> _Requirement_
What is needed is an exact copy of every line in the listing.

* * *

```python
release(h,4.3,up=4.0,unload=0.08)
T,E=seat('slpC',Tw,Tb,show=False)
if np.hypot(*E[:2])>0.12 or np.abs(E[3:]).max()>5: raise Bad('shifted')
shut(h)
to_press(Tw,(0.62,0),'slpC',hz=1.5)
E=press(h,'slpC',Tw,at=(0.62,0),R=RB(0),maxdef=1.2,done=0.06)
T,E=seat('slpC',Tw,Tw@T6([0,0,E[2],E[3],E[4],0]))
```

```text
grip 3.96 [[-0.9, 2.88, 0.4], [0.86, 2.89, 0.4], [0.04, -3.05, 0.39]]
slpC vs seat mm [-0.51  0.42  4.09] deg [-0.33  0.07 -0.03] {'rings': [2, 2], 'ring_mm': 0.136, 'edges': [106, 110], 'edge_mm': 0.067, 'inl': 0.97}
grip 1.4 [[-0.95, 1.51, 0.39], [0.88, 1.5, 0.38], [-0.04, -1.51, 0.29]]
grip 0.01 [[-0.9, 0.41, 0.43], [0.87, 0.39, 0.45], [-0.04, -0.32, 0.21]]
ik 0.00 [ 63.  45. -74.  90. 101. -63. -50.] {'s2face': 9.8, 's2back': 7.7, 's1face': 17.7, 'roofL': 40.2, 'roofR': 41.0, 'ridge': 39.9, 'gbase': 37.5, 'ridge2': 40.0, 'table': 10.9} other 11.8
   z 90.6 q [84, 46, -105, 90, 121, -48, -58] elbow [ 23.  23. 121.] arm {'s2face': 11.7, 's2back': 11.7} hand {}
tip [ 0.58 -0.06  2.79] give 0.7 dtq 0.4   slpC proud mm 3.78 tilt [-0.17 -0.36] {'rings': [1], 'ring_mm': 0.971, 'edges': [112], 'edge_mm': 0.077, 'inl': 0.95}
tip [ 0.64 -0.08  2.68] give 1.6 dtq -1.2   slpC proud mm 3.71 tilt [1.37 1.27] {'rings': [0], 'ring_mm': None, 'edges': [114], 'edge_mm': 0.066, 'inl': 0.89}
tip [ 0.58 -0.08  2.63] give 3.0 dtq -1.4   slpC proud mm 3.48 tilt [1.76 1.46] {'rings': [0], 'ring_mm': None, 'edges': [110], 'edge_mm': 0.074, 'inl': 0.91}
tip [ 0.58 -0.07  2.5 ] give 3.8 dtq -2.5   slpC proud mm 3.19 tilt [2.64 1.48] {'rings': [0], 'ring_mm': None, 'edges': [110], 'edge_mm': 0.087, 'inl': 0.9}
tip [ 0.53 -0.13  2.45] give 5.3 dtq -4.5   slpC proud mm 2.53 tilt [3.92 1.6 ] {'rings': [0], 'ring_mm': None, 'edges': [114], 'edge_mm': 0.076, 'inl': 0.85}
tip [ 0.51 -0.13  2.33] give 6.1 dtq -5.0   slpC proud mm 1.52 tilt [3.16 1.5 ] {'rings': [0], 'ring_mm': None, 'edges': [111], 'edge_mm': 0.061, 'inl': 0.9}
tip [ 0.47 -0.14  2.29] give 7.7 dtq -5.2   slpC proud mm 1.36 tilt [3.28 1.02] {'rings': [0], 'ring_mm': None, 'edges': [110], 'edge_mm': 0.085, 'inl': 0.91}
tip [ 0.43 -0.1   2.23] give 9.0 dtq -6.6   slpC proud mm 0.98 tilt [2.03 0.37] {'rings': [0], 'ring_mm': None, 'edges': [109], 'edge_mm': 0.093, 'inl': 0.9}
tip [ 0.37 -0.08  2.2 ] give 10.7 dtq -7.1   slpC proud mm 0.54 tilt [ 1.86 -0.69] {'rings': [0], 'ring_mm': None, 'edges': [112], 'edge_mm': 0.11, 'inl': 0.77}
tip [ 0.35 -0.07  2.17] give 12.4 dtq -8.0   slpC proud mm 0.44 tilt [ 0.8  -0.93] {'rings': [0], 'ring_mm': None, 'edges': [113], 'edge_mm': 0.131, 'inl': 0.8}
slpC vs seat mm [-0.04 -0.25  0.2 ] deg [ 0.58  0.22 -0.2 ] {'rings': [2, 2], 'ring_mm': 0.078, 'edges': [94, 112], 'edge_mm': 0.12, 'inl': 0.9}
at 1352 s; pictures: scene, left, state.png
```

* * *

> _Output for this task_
```python
release(h,4.3,up=4.0,unload=0.08)
T,E=seat('slpC',Tw,Tb,show=False)
if np.hypot(*E[:2])>0.12 or np.abs(E[3:]).max()>5: raise Bad('shifted')
shut(h)
to_press(Tw,(0.62,0),'slpC',hz=1.5)
E=press(h,'slpC',Tw,at=(0.62,0),R=RB(0),maxdef=1.2,done=0.06)
T,E=seat('slpC',Tw,Tw@T6([0,0,E[2],E[3],E[4],0]))
```

```text
grip 3.96 [[-0.9, 2.88, 0.4], [0.86, 2.89, 0.4], [0.04, -3.05, 0.39]]
slpC vs seat mm [-0.51  0.42  4.09] deg [-0.33  0.07 -0.03] {'rings': [2, 2], 'ring_mm': 0.136, 'edges': [106, 110], 'edge_mm': 0.067, 'inl': 0.97}
grip 1.4 [[-0.95, 1.51, 0.39], [0.88, 1.5, 0.38], [-0.04, -1.51, 0.29]]
grip 0.01 [[-0.9, 0.41, 0.43], [0.87, 0.39, 0.45], [-0.04, -0.32, 0.21]]
ik 0.00 [ 63.  45. -74.  90. 101. -63. -50.] {'s2face': 9.8, 's2back': 7.7, 's1face': 17.7, 'roofL': 40.2, 'roofR': 41.0, 'ridge': 39.9, 'gbase': 37.5, 'ridge2': 40.0, 'table': 10.9} other 11.8
   z 90.6 q [84, 46, -105, 90, 121, -48, -58] elbow [ 23.  23. 121.] arm {'s2face': 11.7, 's2back': 11.7} hand {}
tip [ 0.58 -0.06  2.79] give 0.7 dtq 0.4   slpC proud mm 3.78 tilt [-0.17 -0.36] {'rings': [1], 'ring_mm': 0.971, 'edges': [112], 'edge_mm': 0.077, 'inl': 0.95}
tip [ 0.64 -0.08  2.68] give 1.6 dtq -1.2   slpC proud mm 3.71 tilt [1.37 1.27] {'rings': [0], 'ring_mm': None, 'edges': [114], 'edge_mm': 0.066, 'inl': 0.89}
tip [ 0.58 -0.08  2.63] give 3.0 dtq -1.4   slpC proud mm 3.48 tilt [1.76 1.46] {'rings': [0], 'ring_mm': None, 'edges': [110], 'edge_mm': 0.074, 'inl': 0.91}
tip [ 0.58 -0.07  2.5 ] give 3.8 dtq -2.5   slpC proud mm 3.19 tilt [2.64 1.48] {'rings': [0], 'ring_mm': None, 'edges': [110], 'edge_mm': 0.087, 'inl': 0.9}
tip [ 0.53 -0.13  2.45] give 5.3 dtq -4.5   slpC proud mm 2.53 tilt [3.92 1.6 ] {'rings': [0], 'ring_mm': None, 'edges': [114], 'edge_mm': 0.076, 'inl': 0.85}
tip [ 0.51 -0.13  2.33] give 6.1 dtq -5.0   slpC proud mm 1.52 tilt [3.16 1.5 ] {'rings': [0], 'ring_mm': None, 'edges': [111], 'edge_mm': 0.061, 'inl': 0.9}
tip [ 0.47 -0.14  2.29] give 7.7 dtq -5.2   slpC proud mm 1.36 tilt [3.28 1.02] {'rings': [0], 'ring_mm': None, 'edges': [110], 'edge_mm': 0.085, 'inl': 0.91}
tip [ 0.43 -0.1   2.23] give 9.0 dtq -6.6   slpC proud mm 0.98 tilt [2.03 0.37] {'rings': [0], 'ring_mm': None, 'edges': [109], 'edge_mm': 0.093, 'inl': 0.9}
tip [ 0.37 -0.08  2.2 ] give 10.7 dtq -7.1   slpC proud mm 0.54 tilt [ 1.86 -0.69] {'rings': [0], 'ring_mm': None, 'edges': [112], 'edge_mm': 0.11, 'inl': 0.77}
tip [ 0.35 -0.07  2.17] give 12.4 dtq -8.0   slpC proud mm 0.44 tilt [ 0.8  -0.93] {'rings': [0], 'ring_mm': None, 'edges': [113], 'edge_mm': 0.131, 'inl': 0.8}
slpC vs seat mm [-0.04 -0.25  0.2 ] deg [ 0.58  0.22 -0.2 ] {'rings': [2, 2], 'ring_mm': 0.078, 'edges': [94, 112], 'edge_mm': 0.12, 'inl': 0.9}
at 1352 s; pictures: scene, left, state.png
```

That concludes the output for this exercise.